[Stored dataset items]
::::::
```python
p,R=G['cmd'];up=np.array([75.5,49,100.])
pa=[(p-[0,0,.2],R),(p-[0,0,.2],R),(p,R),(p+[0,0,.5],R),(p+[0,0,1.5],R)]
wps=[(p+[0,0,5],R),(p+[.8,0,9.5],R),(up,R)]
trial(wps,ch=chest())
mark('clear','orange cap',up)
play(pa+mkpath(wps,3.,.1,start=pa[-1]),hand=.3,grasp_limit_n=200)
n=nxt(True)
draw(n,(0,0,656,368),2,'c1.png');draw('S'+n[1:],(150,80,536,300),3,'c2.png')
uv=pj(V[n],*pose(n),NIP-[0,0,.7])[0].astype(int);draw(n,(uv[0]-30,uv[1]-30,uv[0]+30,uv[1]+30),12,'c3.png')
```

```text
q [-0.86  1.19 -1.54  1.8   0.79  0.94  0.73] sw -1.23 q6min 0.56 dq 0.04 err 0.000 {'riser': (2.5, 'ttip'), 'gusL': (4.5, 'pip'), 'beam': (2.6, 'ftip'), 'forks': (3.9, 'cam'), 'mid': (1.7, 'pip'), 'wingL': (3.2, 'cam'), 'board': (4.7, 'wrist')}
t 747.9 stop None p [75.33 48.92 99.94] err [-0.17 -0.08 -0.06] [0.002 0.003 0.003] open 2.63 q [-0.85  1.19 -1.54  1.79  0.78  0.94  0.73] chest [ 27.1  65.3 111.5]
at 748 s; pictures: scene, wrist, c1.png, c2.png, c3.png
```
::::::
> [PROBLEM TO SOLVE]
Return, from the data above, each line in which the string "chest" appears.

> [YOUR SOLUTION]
trial(wps,ch=chest())
t 747.9 stop None p [75.33 48.92 99.94] err [-0.17 -0.08 -0.06] [0.002 0.003 0.003] open 2.63 q [-0.85  1.19 -1.54  1.79  0.78  0.94  0.73] chest [ 27.1  65.3 111.5]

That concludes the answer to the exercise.